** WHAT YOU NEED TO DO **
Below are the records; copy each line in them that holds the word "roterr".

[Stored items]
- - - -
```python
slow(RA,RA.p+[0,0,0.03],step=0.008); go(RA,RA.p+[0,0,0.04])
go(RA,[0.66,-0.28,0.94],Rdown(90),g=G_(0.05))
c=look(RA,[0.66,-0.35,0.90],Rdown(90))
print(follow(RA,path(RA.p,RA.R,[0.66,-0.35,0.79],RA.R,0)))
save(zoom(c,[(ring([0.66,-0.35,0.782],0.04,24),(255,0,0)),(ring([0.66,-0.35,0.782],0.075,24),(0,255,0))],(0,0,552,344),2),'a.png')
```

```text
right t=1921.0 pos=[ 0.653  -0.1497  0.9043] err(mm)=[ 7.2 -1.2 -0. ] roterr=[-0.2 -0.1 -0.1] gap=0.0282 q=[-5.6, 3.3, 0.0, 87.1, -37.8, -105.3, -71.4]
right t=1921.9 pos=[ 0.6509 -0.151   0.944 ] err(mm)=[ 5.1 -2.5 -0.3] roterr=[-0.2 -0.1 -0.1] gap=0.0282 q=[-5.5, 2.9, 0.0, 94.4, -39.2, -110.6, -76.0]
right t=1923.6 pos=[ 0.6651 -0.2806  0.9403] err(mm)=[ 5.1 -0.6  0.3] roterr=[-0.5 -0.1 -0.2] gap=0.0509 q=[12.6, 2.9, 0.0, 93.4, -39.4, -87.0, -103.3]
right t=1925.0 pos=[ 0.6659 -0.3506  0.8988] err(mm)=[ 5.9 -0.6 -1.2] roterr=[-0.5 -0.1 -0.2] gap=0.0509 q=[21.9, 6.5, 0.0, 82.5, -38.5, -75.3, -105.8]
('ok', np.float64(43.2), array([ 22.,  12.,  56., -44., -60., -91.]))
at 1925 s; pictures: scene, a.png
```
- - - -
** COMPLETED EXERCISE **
right t=1921.0 pos=[ 0.653  -0.1497  0.9043] err(mm)=[ 7.2 -1.2 -0. ] roterr=[-0.2 -0.1 -0.1] gap=0.0282 q=[-5.6, 3.3, 0.0, 87.1, -37.8, -105.3, -71.4]
right t=1921.9 pos=[ 0.6509 -0.151   0.944 ] err(mm)=[ 5.1 -2.5 -0.3] roterr=[-0.2 -0.1 -0.1] gap=0.0282 q=[-5.5, 2.9, 0.0, 94.4, -39.2, -110.6, -76.0]
right t=1923.6 pos=[ 0.6651 -0.2806  0.9403] err(mm)=[ 5.1 -0.6  0.3] roterr=[-0.5 -0.1 -0.2] gap=0.0509 q=[12.6, 2.9, 0.0, 93.4, -39.4, -87.0, -103.3]
right t=1925.0 pos=[ 0.6659 -0.3506  0.8988] err(mm)=[ 5.9 -0.6 -1.2] roterr=[-0.5 -0.1 -0.2] gap=0.0509 q=[21.9, 6.5, 0.0, 82.5, -38.5, -75.3, -105.8]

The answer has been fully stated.